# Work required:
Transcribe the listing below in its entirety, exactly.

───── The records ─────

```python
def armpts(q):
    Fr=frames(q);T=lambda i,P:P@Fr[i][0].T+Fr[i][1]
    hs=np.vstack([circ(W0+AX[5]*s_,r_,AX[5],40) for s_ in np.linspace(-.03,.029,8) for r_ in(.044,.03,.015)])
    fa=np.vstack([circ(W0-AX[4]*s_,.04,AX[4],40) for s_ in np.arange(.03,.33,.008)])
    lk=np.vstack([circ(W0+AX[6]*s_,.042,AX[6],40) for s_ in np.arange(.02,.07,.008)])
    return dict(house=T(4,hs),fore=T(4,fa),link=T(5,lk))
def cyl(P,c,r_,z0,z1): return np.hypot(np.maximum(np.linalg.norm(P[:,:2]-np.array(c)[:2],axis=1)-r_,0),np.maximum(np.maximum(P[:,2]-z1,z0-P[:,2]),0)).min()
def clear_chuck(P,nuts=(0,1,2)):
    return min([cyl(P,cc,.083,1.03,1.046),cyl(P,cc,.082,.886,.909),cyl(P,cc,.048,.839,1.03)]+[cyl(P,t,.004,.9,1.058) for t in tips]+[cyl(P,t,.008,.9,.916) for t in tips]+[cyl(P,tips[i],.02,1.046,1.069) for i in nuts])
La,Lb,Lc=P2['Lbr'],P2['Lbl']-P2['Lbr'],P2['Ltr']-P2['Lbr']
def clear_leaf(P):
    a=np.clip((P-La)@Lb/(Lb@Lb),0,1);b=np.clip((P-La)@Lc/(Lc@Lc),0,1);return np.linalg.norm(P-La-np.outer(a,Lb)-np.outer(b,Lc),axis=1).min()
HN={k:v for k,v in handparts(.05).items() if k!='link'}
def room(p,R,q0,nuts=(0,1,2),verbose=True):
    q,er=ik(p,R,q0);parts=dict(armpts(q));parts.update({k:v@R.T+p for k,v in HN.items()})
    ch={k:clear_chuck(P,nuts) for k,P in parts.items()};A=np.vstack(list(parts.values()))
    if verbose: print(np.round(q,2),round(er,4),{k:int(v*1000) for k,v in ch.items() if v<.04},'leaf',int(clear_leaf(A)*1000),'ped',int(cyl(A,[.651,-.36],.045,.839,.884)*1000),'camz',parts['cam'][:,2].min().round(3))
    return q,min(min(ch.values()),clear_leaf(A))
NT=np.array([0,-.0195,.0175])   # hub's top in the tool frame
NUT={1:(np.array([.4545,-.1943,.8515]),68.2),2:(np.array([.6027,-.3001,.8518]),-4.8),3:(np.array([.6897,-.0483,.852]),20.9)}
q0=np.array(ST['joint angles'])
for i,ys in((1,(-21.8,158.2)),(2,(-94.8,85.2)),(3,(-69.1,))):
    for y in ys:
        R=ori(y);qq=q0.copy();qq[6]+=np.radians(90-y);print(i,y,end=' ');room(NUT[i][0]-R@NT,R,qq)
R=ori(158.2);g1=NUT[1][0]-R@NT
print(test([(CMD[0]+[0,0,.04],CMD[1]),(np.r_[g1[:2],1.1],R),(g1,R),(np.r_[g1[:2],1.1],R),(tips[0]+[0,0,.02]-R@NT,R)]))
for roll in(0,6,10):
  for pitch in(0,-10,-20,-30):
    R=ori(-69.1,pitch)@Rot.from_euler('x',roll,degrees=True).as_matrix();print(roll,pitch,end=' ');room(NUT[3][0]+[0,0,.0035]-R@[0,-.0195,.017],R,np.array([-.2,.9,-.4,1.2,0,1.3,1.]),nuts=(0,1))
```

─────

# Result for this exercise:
```python
def armpts(q):
    Fr=frames(q);T=lambda i,P:P@Fr[i][0].T+Fr[i][1]
    hs=np.vstack([circ(W0+AX[5]*s_,r_,AX[5],40) for s_ in np.linspace(-.03,.029,8) for r_ in(.044,.03,.015)])
    fa=np.vstack([circ(W0-AX[4]*s_,.04,AX[4],40) for s_ in np.arange(.03,.33,.008)])
    lk=np.vstack([circ(W0+AX[6]*s_,.042,AX[6],40) for s_ in np.arange(.02,.07,.008)])
    return dict(house=T(4,hs),fore=T(4,fa),link=T(5,lk))
def cyl(P,c,r_,z0,z1): return np.hypot(np.maximum(np.linalg.norm(P[:,:2]-np.array(c)[:2],axis=1)-r_,0),np.maximum(np.maximum(P[:,2]-z1,z0-P[:,2]),0)).min()
def clear_chuck(P,nuts=(0,1,2)):
    return min([cyl(P,cc,.083,1.03,1.046),cyl(P,cc,.082,.886,.909),cyl(P,cc,.048,.839,1.03)]+[cyl(P,t,.004,.9,1.058) for t in tips]+[cyl(P,t,.008,.9,.916) for t in tips]+[cyl(P,tips[i],.02,1.046,1.069) for i in nuts])
La,Lb,Lc=P2['Lbr'],P2['Lbl']-P2['Lbr'],P2['Ltr']-P2['Lbr']
def clear_leaf(P):
    a=np.clip((P-La)@Lb/(Lb@Lb),0,1);b=np.clip((P-La)@Lc/(Lc@Lc),0,1);return np.linalg.norm(P-La-np.outer(a,Lb)-np.outer(b,Lc),axis=1).min()
HN={k:v for k,v in handparts(.05).items() if k!='link'}
def room(p,R,q0,nuts=(0,1,2),verbose=True):
    q,er=ik(p,R,q0);parts=dict(armpts(q));parts.update({k:v@R.T+p for k,v in HN.items()})
    ch={k:clear_chuck(P,nuts) for k,P in parts.items()};A=np.vstack(list(parts.values()))
    if verbose: print(np.round(q,2),round(er,4),{k:int(v*1000) for k,v in ch.items() if v<.04},'leaf',int(clear_leaf(A)*1000),'ped',int(cyl(A,[.651,-.36],.045,.839,.884)*1000),'camz',parts['cam'][:,2].min().round(3))
    return q,min(min(ch.values()),clear_leaf(A))
NT=np.array([0,-.0195,.0175])   # hub's top in the tool frame
NUT={1:(np.array([.4545,-.1943,.8515]),68.2),2:(np.array([.6027,-.3001,.8518]),-4.8),3:(np.array([.6897,-.0483,.852]),20.9)}
q0=np.array(ST['joint angles'])
for i,ys in((1,(-21.8,158.2)),(2,(-94.8,85.2)),(3,(-69.1,))):
    for y in ys:
        R=ori(y);qq=q0.copy();qq[6]+=np.radians(90-y);print(i,y,end=' ');room(NUT[i][0]-R@NT,R,qq)
R=ori(158.2);g1=NUT[1][0]-R@NT
print(test([(CMD[0]+[0,0,.04],CMD[1]),(np.r_[g1[:2],1.1],R),(g1,R),(np.r_[g1[:2],1.1],R),(tips[0]+[0,0,.02]-R@NT,R)]))
for roll in(0,6,10):
  for pitch in(0,-10,-20,-30):
    R=ori(-69.1,pitch)@Rot.from_euler('x',roll,degrees=True).as_matrix();print(roll,pitch,end=' ');room(NUT[3][0]+[0,0,.0035]-R@[0,-.0195,.017],R,np.array([-.2,.9,-.4,1.2,0,1.3,1.]),nuts=(0,1))
```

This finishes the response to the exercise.